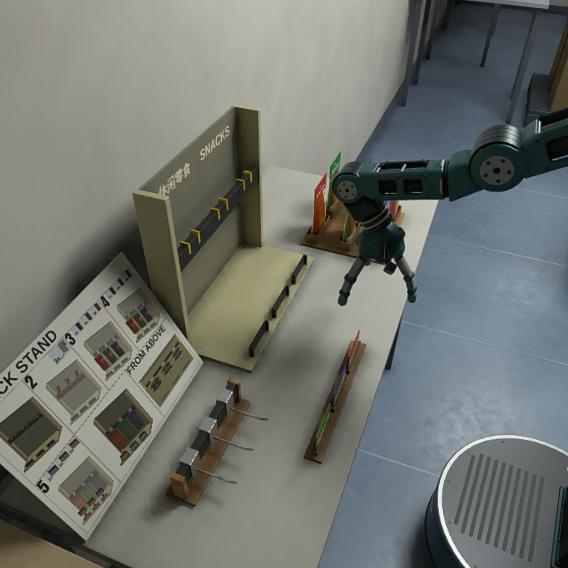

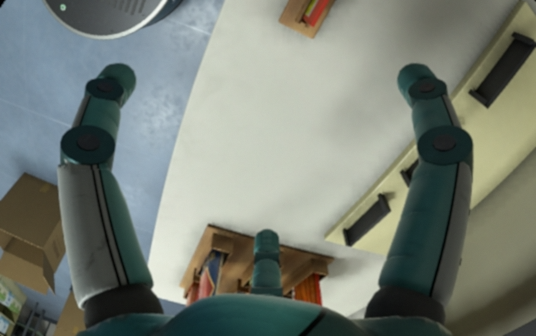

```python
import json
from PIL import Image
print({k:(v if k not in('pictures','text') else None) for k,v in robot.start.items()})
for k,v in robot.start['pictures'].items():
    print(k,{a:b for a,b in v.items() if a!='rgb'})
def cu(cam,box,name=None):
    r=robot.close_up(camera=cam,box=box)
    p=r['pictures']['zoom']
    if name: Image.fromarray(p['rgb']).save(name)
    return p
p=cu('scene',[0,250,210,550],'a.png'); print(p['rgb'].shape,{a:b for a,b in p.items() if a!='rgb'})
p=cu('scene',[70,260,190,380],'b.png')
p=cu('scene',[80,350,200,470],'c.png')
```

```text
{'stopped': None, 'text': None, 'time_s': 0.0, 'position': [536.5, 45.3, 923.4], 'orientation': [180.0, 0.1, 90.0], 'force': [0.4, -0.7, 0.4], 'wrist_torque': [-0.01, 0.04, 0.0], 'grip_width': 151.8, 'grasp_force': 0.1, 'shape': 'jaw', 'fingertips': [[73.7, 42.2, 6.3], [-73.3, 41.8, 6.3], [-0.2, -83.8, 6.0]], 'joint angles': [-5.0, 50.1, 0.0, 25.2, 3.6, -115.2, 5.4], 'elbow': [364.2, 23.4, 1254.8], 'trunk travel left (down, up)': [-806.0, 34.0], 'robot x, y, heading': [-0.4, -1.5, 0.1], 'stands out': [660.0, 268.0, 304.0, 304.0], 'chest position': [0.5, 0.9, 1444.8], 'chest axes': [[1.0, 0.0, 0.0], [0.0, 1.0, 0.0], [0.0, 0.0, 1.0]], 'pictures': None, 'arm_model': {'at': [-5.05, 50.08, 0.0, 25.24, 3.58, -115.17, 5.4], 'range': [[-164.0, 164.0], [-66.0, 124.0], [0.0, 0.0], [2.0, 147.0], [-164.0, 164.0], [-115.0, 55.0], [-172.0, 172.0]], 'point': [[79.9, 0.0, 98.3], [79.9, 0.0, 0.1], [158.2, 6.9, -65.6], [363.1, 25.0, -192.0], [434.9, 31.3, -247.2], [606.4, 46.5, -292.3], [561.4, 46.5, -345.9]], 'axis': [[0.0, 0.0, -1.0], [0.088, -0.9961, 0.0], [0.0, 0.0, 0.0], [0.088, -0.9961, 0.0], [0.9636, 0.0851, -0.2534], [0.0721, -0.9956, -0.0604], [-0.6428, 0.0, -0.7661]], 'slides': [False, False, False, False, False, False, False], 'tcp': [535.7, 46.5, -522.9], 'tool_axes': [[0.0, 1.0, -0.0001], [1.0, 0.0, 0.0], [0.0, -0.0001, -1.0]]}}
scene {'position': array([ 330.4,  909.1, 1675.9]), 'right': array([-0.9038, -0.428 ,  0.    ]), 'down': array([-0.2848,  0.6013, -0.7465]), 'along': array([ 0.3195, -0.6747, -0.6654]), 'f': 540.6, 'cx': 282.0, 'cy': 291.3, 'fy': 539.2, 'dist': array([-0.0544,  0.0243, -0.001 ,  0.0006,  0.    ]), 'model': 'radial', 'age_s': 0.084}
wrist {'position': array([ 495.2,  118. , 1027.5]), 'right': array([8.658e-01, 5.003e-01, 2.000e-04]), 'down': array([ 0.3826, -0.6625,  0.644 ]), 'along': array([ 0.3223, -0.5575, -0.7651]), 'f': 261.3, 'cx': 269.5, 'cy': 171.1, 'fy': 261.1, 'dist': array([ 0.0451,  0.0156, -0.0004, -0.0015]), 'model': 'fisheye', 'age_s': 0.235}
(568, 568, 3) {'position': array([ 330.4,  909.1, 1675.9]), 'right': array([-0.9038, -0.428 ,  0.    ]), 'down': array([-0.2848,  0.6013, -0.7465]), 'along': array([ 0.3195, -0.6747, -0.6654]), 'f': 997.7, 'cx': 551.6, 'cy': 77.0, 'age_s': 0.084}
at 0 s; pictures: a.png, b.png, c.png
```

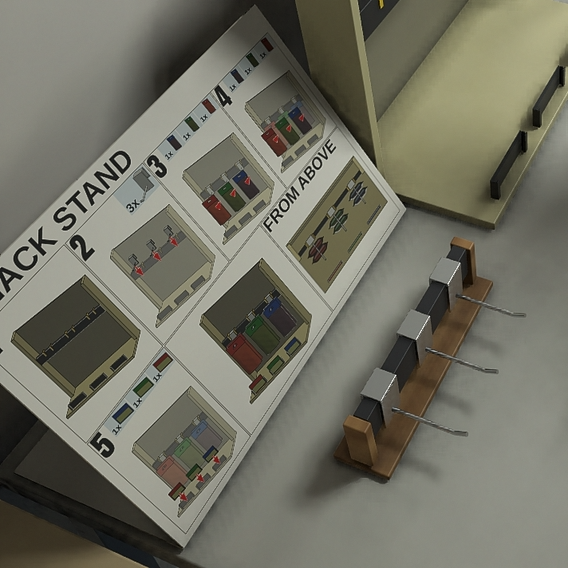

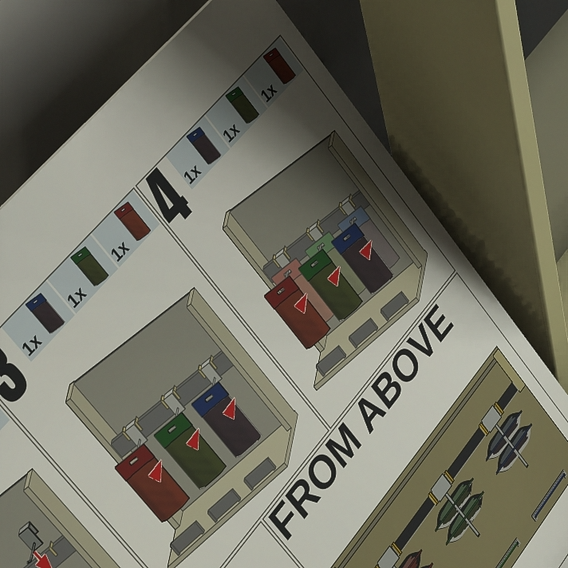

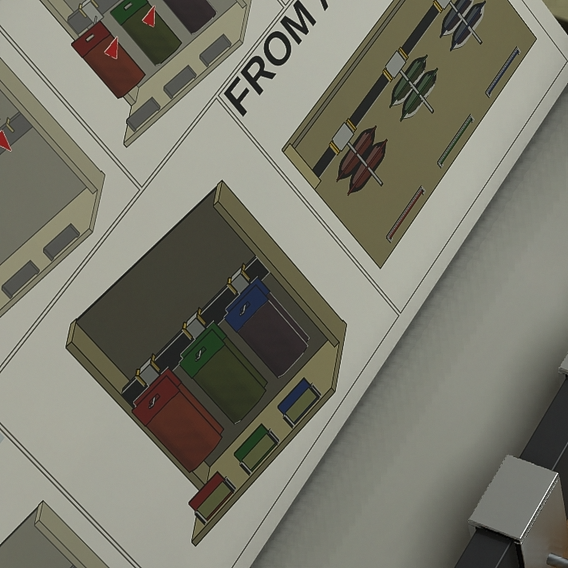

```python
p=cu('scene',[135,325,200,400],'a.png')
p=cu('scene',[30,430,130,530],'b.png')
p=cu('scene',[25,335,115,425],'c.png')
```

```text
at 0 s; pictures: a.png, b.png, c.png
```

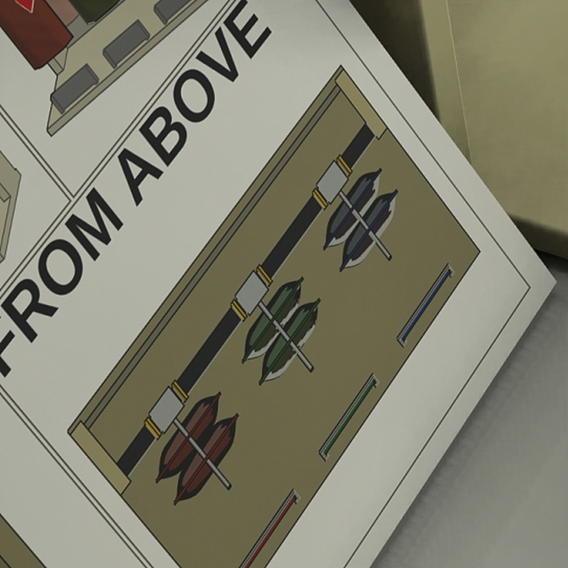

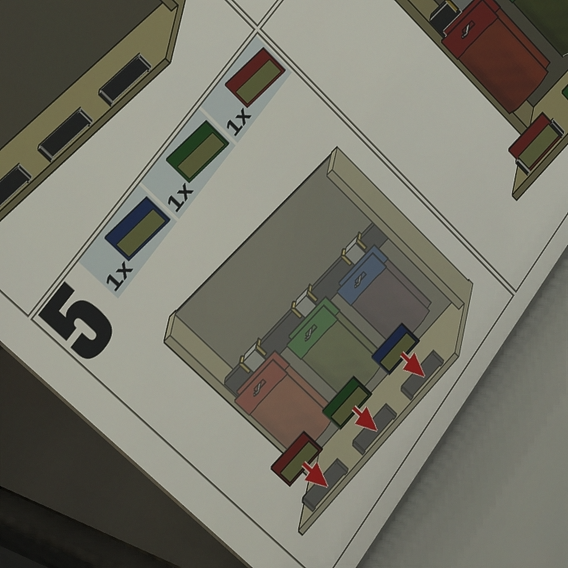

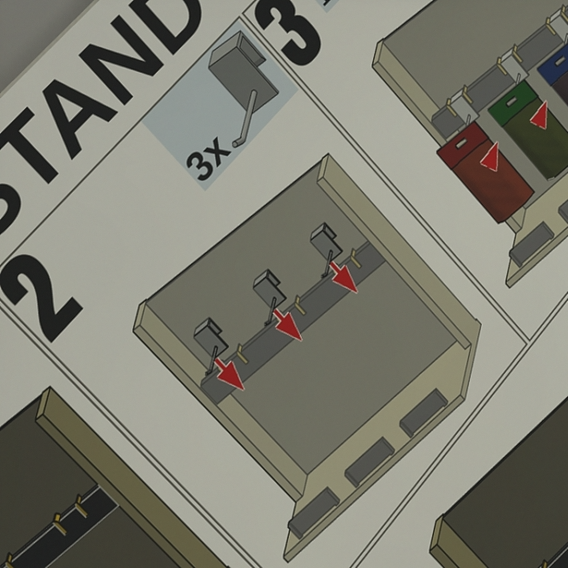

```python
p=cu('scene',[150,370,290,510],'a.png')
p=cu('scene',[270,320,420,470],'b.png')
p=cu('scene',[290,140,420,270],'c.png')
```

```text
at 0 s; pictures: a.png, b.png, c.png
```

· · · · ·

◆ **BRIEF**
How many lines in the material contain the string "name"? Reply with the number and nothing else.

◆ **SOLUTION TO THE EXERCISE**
2